Tuesday, September 06, 2011

Sentimental Reasons for the OU vs. Texas Rivalry Continuing Are Outweighed by Reality: Life Changes

Bob Stoops, coach of the Oklahoma Sooner football team, was asked by a reporter today if the Oklahoma and Texas Red River Rivalry Game would continue if the two schools wound up in different conferences. Stoops responded, "I don't think it's necessary. Life changes, and you've got to change with it, to whatever degree. If it works, great. I love the game, but if it doesn't, sometimes that's the way it goes."   Stoops is right. Life does change. Were the Oklahoma Sooners vs. Texas Longhorn football series come to an end next year because of Big 12 conference changes, over 110 years of intense football rivalry would be over.  Were the series to end, it would also bring to a close playing football at one of the most incredible venues in competitive sports--the Cotton Bowl.
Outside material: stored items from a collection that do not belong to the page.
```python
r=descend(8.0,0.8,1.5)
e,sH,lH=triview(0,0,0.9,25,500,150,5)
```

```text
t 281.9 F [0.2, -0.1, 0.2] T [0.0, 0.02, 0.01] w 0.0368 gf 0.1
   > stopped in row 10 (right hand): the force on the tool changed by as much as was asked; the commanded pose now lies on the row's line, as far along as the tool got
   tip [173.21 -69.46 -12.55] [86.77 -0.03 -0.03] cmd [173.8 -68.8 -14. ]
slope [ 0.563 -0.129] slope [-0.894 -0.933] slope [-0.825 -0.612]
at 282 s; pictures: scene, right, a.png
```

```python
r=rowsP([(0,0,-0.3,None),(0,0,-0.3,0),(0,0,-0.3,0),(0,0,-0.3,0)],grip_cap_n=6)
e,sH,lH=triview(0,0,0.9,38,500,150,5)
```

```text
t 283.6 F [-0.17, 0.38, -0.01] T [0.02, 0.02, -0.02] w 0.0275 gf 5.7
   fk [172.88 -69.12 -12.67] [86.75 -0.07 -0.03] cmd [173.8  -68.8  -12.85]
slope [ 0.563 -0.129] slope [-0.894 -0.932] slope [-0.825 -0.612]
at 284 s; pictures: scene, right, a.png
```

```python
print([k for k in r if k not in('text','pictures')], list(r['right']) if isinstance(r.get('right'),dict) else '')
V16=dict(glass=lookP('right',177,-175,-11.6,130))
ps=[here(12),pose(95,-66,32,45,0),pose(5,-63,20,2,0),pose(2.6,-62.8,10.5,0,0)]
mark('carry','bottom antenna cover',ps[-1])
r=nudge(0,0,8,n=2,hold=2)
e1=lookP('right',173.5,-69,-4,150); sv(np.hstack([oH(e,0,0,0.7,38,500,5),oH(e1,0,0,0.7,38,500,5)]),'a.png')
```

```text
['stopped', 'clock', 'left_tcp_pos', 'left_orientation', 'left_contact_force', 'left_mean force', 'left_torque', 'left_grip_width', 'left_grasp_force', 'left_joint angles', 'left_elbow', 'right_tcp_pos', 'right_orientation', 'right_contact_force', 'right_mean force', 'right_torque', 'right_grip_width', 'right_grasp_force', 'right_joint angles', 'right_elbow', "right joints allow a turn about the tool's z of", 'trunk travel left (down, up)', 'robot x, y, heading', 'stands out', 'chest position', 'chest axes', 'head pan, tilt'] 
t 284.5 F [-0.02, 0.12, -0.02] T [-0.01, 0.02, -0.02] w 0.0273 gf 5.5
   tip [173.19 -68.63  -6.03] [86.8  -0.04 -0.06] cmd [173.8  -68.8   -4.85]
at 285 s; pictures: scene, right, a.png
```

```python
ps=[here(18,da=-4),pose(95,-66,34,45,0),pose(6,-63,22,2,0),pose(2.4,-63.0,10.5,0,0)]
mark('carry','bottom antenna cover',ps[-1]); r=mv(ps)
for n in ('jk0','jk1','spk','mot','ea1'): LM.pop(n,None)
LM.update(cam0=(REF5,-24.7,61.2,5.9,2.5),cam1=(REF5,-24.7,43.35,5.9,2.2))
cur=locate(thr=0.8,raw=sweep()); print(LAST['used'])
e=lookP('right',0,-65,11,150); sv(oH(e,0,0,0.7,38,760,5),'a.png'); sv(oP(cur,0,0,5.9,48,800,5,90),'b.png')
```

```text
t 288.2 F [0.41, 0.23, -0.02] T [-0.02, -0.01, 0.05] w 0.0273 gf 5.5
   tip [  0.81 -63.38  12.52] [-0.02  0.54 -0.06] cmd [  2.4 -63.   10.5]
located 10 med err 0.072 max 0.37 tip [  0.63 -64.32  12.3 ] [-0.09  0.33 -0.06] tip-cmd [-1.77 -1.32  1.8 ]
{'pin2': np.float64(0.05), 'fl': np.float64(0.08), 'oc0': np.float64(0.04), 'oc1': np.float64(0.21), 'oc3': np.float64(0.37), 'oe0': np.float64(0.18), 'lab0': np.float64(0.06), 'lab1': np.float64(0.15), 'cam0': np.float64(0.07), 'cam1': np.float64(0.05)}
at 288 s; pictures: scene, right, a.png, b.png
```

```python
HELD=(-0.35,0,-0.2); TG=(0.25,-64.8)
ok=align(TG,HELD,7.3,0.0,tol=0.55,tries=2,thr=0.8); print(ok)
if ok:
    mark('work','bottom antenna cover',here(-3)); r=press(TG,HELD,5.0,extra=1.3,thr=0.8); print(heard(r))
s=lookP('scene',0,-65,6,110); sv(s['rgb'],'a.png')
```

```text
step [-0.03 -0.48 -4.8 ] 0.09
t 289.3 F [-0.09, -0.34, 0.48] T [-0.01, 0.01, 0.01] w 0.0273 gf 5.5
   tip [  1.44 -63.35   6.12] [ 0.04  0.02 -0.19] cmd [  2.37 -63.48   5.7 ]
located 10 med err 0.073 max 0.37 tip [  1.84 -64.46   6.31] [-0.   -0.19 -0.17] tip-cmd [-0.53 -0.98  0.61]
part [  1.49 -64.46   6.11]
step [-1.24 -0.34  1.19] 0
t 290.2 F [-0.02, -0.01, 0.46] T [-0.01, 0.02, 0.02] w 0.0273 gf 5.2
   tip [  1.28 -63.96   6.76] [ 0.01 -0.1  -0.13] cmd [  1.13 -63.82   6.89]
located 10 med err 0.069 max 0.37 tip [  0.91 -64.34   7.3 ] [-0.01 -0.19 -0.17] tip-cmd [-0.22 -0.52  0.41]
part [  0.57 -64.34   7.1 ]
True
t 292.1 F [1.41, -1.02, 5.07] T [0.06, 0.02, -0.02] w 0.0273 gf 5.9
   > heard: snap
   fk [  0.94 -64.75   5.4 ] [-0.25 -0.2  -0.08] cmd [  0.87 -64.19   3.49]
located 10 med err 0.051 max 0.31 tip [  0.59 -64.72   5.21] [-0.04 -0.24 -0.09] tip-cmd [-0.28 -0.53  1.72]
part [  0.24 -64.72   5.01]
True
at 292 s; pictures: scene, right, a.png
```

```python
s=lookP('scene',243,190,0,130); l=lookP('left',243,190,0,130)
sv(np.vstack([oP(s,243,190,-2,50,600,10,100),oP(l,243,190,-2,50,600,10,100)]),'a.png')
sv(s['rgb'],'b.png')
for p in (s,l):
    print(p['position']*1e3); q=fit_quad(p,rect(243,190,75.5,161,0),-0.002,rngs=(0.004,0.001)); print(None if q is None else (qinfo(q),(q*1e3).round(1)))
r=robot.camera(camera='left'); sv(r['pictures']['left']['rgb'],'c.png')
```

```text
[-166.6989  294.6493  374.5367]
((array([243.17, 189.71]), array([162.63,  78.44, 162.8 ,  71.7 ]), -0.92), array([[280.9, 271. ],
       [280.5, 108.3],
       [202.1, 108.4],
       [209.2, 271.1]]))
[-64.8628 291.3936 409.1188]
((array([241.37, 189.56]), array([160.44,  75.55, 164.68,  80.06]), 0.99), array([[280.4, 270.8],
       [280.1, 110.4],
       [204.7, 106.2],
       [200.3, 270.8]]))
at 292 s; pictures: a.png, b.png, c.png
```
The Cotton Bowl (initially called "Fair Park Stadium") was built in 1930. The first college football game played in the new stadium was between the Oklahoma Sooners and the Texas Longhorns. My maternal grandfather, Fred Cherry, (pictured here) was a sophomore tight end for Oklahoma University in 1930. Back then players played on both offense and defense, and my grandfather started for Oklahoma and played the entire game. Both teams were held scoreless during the first half. The first touchdown of the game, and for that matter the first touchdown ever scored in the Cotton Bowl, occurred in the middle of the third quarter.  According to the Oklahoma Encyclopedia of Football, Oklahoma halfback Bus Mills threw a 55 yard 'bomb' to my grandfather who took the ball into the end zone and gave Oklahoma a 7 to 0 lead over Texas. Though Texas would eventually win the game 17 to 7, my grandfather holds the distinction of being the first player to ever score in the Cotton Bowl. He would go on to play against Texas in 1931 and 1932 before he graduated with a petroleum engineering degree.  My grandfather was a personal friend of Kappa Alpha fraternity brother and 1931 Oklahoma graduate Carl Albert, future United States Speaker of the House. However, Fred Cherry would himself leave his job in the oil fields and later quit his job at the state capital in order to fulfill his calling as a Christian evangelist. 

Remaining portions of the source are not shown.